Leadership and Management are the steering wheel and the accelerator. Development and QA are the engine. Why blame the engine for hitting the tree?

Can a project succeed despite poor management? Absolutely, and it happens all the time. Sometimes the needs are so dramatic, the architecture so obvious, and the team so experienced, that success is as certain as a Russian election.

But project failures are always the fault of management or leadership. If the engineers couldn’t do the job, good managers would swap them out, and good leaders would motivate them.

With added power comes added responsibility. Good leadership tolerates and anticipates engineering errors, but has little tolerance for management failings.

Sin #3: Short Term Thinking

If they paid you by how long it took to replace your software, you’d be a rich man, and could pay someone else to spend their time reading my blog.

When do you replace your underwear? When a new color comes out? When there’s a new innovation in cotton? If you’re an engineer, of any gender, you wait until that underwear is worn ragged.

And that’s the problem with software. It doesn’t wear out. In fact, it probably runs faster now than it did ten years ago when it was shipped. And it has more reports, more adapters, and more integrations than it did then, too. Ask any CIO: it’s hard to get rid of working software.

If you admitted your product was going to go through ten major revisions over eight years, and be used by 100,000 people, would you do anything differently? My guess is you would invest in a strong architecture, design code for re-use, and develop tons of automated tests. How about if it were to go through three revisions in two years and be used by 100 people? Same answer!

Investment in architecture is what determines whether your crack development team spends its time designing tomorrow’s skyscrapers, or on spreading spackle in the cracks in your old foundation.

Bad architecture is the answer to the question of “Where did all that money go?”

Good architecture is the answer to “How did someone so young get that job?”

Sin #4: No Investment in Code Re-Use

Good implementation recognizes that code’s going to be there for a long time, and what we build should be re-usable components.

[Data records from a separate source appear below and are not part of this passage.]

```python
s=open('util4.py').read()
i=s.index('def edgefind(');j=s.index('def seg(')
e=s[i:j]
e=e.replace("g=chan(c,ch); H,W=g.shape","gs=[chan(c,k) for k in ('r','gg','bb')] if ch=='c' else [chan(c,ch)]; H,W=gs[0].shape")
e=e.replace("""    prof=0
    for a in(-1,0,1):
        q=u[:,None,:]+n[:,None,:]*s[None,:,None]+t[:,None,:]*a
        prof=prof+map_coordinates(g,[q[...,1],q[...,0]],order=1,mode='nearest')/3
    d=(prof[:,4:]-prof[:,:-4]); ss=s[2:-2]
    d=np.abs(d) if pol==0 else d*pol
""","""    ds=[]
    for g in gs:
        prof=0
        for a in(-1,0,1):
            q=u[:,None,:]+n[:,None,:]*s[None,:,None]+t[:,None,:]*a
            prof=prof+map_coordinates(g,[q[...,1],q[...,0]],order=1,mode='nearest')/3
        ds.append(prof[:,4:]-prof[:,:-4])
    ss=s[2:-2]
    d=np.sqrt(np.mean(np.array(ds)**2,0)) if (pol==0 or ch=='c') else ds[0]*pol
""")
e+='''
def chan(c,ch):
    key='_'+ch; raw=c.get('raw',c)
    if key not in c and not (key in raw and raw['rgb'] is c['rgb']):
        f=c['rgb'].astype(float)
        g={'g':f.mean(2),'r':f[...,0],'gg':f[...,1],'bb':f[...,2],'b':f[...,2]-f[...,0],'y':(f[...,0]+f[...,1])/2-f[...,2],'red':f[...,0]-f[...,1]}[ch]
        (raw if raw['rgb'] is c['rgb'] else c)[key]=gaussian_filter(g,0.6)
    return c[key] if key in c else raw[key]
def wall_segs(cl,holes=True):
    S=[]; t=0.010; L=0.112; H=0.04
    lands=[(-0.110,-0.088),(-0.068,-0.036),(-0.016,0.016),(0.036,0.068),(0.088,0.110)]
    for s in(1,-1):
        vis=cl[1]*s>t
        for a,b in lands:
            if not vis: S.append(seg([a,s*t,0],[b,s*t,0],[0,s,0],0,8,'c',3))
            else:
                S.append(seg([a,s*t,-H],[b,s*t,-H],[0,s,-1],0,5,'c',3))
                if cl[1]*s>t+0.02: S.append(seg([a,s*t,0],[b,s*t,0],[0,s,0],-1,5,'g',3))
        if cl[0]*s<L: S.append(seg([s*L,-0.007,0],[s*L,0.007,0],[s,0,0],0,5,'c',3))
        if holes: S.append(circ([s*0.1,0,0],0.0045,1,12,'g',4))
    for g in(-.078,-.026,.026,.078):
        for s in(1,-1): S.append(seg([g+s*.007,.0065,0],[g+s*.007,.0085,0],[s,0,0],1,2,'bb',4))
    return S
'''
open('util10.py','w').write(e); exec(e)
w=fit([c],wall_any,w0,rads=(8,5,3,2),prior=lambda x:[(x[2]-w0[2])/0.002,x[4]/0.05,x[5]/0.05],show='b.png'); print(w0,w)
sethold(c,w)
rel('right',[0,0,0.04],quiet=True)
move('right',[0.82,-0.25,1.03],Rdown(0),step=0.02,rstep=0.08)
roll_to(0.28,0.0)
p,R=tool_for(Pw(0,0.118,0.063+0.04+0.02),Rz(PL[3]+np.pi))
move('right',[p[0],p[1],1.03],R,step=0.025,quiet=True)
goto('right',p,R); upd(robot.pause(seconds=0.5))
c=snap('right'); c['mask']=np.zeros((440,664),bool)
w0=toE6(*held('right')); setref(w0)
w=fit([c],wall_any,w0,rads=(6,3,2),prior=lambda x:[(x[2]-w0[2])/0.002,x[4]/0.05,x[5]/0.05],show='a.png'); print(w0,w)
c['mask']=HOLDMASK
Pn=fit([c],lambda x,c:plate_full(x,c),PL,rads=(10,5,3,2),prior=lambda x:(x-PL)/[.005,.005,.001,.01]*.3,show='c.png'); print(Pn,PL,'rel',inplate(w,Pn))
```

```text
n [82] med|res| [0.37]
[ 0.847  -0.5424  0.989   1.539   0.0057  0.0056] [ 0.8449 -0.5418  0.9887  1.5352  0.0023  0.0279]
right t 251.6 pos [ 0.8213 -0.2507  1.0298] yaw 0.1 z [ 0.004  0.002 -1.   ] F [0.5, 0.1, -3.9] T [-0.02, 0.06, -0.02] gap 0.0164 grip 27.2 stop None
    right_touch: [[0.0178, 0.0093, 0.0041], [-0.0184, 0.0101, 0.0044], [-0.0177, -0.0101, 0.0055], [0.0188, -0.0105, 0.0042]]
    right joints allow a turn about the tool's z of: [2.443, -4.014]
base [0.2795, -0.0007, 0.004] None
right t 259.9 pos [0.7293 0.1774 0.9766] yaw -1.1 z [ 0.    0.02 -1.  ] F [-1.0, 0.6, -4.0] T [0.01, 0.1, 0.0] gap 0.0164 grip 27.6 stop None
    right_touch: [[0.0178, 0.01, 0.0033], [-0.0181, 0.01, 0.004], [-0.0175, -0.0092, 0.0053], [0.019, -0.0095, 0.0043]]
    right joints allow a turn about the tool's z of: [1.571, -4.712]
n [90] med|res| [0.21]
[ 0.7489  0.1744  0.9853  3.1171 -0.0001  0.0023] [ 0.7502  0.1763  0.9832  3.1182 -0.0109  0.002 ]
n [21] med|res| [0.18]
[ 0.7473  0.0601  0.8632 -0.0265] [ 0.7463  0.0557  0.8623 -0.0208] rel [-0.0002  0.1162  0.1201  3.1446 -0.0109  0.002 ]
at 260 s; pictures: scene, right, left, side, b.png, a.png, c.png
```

Ok, they don’t build bridges that way. But then again, the cost of building the second copy is a little higher.

If there’s one thing we can learn from the TQM experts, and even one might be optimistic, it’s that code reuse is the single most important thing you can do to improve your development organization.

If there’s one thing we can learn from experience (which might be even more ambitious, seeing how people drive in snow), it’s that Code Reuse is hard. Hard, and expensive.

Getting code that works properly is tough. It sure is nice to use something that already works. Tends to decrease the bug rate, increase development effectiveness, and best of all, gets the product to QA with fewer bugs.

Don’t forget that the amount of time it will take to get the product _out_ of QA is a function of the number of bugs it brought with it _into_ QA in the first place. An exponential function. Which, for those of you with Art History backgrounds, is a bad thing.

Code re-use is like changing the oil in your car. Slows you down, costs you money, but in the long run will save you a bundle.

Sin #5: Manual Processes

If you are going to have to do the same thing five hundred times, you’d certainly automate it. Same if you were going to have to do the same thing fifty times. How about five? With testing, the answer is yes, even if it takes ten times as long, as to do it once, you should automate it, because you’re very likely to be wrong and you will end up running the test twenty times.

This sin is pretty much the sin of “sloth” of which my grandmother used to accuse me every time she saw me pull off my shoes. Every development manager who has put on the stripes knows that good architecture code re-use, and automated testing is big. But each time we have short term project pressure, we find it hard to spend the extra time, and it’s not a little extra time; to invest in the infrastructure, streamline the functionality, expand the testing, and document the function, so we’re ready to meet tomorrow.